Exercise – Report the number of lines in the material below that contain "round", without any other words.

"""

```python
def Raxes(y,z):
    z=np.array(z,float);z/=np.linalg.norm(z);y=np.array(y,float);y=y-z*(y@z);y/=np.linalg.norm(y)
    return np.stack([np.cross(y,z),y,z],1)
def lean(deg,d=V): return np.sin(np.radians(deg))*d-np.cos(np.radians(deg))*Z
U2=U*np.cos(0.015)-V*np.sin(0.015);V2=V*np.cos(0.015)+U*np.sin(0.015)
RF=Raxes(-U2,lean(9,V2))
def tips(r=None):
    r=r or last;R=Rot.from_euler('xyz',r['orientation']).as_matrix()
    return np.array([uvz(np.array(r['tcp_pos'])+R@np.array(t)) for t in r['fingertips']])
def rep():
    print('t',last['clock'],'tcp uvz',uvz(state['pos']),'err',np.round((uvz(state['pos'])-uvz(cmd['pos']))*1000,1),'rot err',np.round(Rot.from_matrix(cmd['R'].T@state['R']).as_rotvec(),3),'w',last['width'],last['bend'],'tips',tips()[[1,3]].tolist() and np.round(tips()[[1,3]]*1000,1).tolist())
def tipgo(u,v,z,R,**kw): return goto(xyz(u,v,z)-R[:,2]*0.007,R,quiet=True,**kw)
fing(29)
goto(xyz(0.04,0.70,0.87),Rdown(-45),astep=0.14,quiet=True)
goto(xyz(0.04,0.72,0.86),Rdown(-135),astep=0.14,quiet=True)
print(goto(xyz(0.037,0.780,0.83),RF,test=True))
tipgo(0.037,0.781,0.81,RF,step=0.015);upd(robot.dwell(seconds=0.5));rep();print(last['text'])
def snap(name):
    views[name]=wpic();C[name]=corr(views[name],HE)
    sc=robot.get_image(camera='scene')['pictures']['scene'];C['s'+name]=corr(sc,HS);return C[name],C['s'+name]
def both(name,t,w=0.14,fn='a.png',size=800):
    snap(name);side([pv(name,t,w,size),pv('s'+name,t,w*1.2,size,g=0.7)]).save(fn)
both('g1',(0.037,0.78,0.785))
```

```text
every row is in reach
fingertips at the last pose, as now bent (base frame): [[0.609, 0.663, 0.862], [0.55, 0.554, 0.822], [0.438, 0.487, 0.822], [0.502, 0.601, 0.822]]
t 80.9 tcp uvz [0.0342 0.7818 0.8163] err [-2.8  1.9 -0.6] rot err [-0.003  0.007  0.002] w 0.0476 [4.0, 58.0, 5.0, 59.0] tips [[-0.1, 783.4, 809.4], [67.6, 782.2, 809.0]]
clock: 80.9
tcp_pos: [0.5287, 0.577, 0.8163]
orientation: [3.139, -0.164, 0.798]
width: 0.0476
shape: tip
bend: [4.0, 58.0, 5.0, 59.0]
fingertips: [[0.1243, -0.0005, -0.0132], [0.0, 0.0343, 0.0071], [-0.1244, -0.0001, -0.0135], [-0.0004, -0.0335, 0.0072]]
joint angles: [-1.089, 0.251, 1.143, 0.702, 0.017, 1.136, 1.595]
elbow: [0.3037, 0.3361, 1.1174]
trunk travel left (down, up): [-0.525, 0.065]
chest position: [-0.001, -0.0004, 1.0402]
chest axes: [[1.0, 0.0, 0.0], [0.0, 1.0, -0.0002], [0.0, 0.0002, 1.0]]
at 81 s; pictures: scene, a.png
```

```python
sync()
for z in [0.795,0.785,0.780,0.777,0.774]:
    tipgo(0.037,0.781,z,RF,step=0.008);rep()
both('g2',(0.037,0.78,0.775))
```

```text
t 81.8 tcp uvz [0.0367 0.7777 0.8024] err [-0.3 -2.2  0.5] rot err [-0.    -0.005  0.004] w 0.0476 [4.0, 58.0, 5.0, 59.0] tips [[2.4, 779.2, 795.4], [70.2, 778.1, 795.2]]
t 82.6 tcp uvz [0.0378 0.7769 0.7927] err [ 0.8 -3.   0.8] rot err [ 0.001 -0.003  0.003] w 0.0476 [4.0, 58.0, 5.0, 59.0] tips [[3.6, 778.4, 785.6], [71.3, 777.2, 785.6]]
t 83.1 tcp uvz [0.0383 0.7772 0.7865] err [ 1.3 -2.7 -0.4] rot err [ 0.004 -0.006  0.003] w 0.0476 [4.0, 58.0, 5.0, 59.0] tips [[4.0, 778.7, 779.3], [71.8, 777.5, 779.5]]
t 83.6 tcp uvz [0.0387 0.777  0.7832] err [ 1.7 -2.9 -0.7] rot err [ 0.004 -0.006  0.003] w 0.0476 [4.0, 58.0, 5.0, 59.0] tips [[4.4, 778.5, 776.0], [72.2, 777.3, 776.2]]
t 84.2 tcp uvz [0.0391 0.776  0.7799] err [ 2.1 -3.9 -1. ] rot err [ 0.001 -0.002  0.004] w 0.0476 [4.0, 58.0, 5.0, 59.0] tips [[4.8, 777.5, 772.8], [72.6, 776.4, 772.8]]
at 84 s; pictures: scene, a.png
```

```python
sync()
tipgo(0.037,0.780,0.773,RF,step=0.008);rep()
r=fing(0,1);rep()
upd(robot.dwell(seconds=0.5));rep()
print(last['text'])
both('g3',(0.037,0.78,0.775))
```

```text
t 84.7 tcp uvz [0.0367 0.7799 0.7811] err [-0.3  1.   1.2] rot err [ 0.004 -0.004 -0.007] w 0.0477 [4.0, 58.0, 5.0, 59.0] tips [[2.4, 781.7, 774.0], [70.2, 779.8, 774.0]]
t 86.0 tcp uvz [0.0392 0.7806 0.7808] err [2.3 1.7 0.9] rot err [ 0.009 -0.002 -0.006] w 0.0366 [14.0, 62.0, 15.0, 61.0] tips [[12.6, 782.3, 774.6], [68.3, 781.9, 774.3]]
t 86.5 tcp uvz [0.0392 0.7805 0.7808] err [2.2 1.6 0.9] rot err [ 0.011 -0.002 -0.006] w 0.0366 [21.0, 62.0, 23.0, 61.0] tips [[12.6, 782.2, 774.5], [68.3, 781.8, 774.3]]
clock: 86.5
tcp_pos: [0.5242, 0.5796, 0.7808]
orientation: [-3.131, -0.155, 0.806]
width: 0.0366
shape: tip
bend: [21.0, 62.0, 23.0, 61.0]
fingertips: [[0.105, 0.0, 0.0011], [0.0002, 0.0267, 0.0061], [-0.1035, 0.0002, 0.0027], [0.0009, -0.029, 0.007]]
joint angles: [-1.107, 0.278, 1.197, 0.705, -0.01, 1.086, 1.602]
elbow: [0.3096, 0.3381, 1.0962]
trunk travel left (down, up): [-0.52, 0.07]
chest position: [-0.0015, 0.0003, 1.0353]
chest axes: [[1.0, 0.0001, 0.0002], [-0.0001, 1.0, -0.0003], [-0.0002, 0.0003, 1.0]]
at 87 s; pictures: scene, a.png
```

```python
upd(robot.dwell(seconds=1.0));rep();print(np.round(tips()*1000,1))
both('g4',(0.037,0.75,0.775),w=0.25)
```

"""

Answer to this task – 2